Violência Política e Perseguição Jurídica — Dossiê Global 2018–2025
Mapeamento sistemático de ataques físicos e judiciais contra líderes conservadores globais entre 2018 e 2025. Brasil, EUA, Colômbia — padrão convergente de...
- Hipótese analítica central
- Padrão 1: violentar quem lota comício e campus
- Padrão 2: lawfare como prólogo ou paralelo
- Cronologia sintética 2018–2025
- Dois mecanismos, uma função
- Lacunas conscientes
- Fontes públicas compiladas pelo dossiê
Bolsonaro foi esfaqueado em 2018, governou sob o INQ 4.781 no STF e saiu inelegível até 2030 antes de ser condenado a 27 anos e 3 meses em setembro de 2025. Kirk foi morto no dia anterior, em palco universitário nos EUA.
Não estou dizendo que há um gabinete secreto escrevendo o roteiro.

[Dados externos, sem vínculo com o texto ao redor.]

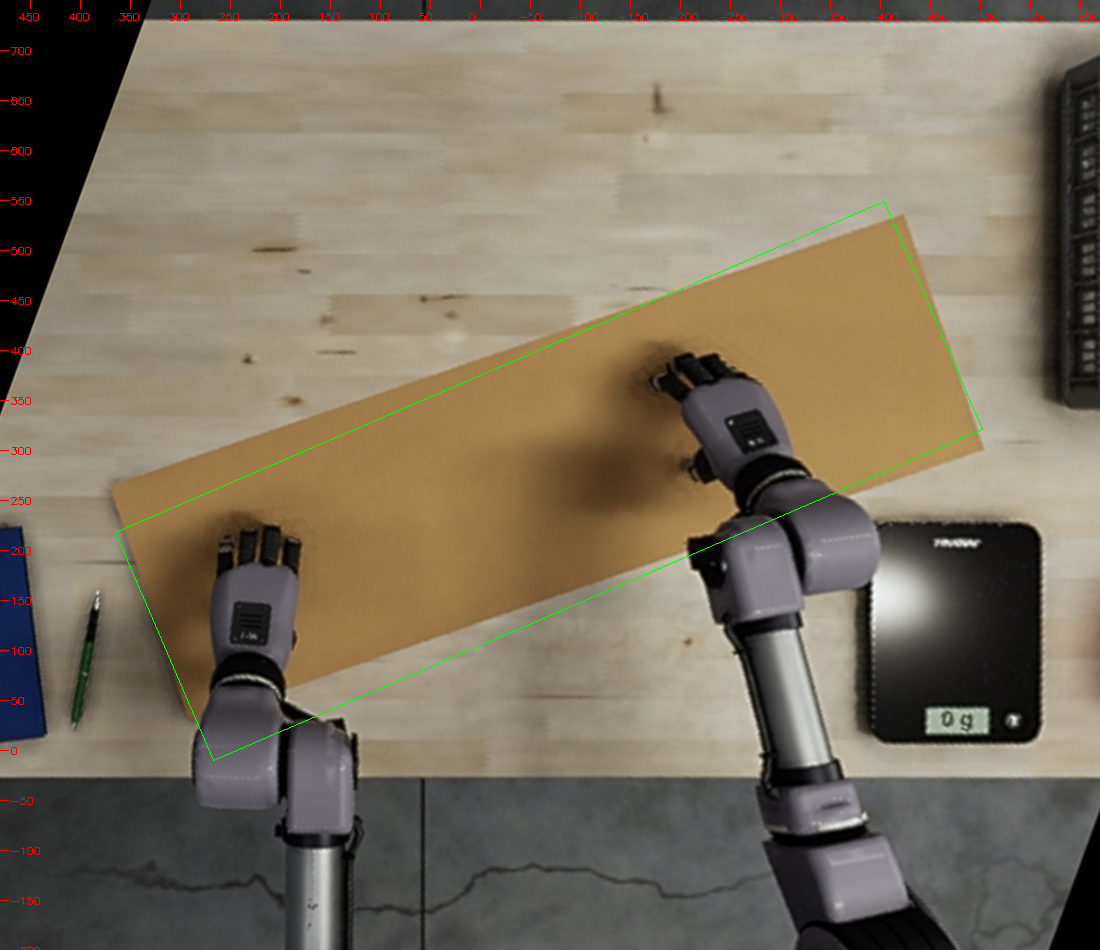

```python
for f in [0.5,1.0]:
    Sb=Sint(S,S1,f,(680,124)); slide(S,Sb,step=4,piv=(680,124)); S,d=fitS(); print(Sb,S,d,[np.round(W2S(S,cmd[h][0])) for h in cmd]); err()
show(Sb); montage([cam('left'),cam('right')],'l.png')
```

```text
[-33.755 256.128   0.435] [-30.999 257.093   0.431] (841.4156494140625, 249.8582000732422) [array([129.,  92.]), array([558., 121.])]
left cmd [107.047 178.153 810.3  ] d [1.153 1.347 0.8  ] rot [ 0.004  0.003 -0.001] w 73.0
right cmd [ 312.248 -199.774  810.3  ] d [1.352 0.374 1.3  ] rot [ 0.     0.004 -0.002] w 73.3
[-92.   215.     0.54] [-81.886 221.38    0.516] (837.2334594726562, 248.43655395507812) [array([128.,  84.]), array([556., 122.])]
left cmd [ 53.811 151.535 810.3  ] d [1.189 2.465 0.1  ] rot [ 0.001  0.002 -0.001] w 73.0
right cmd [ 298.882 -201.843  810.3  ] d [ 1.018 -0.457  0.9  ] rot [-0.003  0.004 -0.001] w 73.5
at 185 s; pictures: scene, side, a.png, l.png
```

Estou dizendo que o calendário existe, os corpos existem, os processos existem e os sete eventos documentados formam um mapa legível: dois mecanismos (corpo e tribunal) servindo à mesma função prática de supressão quando o alvo mobiliza base fora do establishment.
Esta análise separa fato de inferência. Convergência não prova coordenação. O que prova é papel, registro e número.
Hipótese analítica central
Eventos como o esfaqueamento de Bolsonaro (2018), o atentado contra Trump (2024), o assassinato de Uribe Turbay e Charlie Kirk (2025) e a condenação de Bolsonaro sugerem um padrão convergente, não necessariamente coordenado, de supressão a líderes que desafiam narrativas progressistas dominantes. A análise examina os eventos; não afirma causalidade sem evidência documental.
Três dimensões ficam claras no dossiê HTML de origem:
- Violência física em momentos de máxima visibilidade: comício, campanha, campus.
- Lawfare em ciclos longos: inquérito, busca, aliados presos ou pressionados, inelegibilidade, condenação.
- Pico de densidade em setembro de 2025: supressão judicial no Brasil e assassinato público nos EUA dentro de 24 horas.
Os números de capa do dossiê: 7 eventos catalogados, 4 países, 2 mortes por violência física, pena de 27 anos e 3 meses no caso Bolsonaro, inelegível até 2030.
Padrão 1: violentar quem lota comício e campus
Os atentados a Bolsonaro (2018), Trump (2024) e Uribe Turbay (2025) e o assassinato de Kirk (2025) compartilham contexto: mobilização política intensa, alto contraste midiático, falhas óbvias de protocolo de segurança em retrospecto.
Perpetradores emergem de narrativas de “resistência” à direita. Isso não fecha o debate psiquiátrico ou criminal de cada caso individual. O que fecha padrão institucional é a repetição do tipo de alvo e do tipo de palco.
Padrão 2: lawfare como prólogo ou paralelo
No Brasil, o arco Bolsonaro é o experimento completo no mesmo personagem:
- 2018 — esfaqueamento em Juiz de Fora; candidato sobrevive e vence em outubro.
- 2019–2022 — INQ 4.781 (“fake news”) no STF, buscas e apreensões contra aliados, bloqueios e censura judicial em redes, investigações sobre interferência na Polícia Federal. O processo paralelo começa a comer tempo, dinheiro e agenda.
- 2023 — TSE declara Bolsonaro inelegível até 2030 com base na reunião com embaixadores e questionamentos à urna. Exclusão eleitoral antes da sentença criminal definitiva sobre a trama golpista.
- 2025 — STF condena por 4 votos a 1 a 27 anos e 3 meses em regime fechado (tentativa de golpe, organização criminosa armada, abolição violenta do estado democrático de direito, no vocabulário da acusação). Recursos pendem; o impacto político já ocorreu.
Nos EUA, Trump acumula dois impeachments, quatro indiciamentos federais no período 2023–2024 e sobrevive ao tiro em Butler, Pensilvânia, 13 de julho de 2024. O paralelo com 2018 é estrutural: comício jovem, narrativa polarizada, efeito mártir forte.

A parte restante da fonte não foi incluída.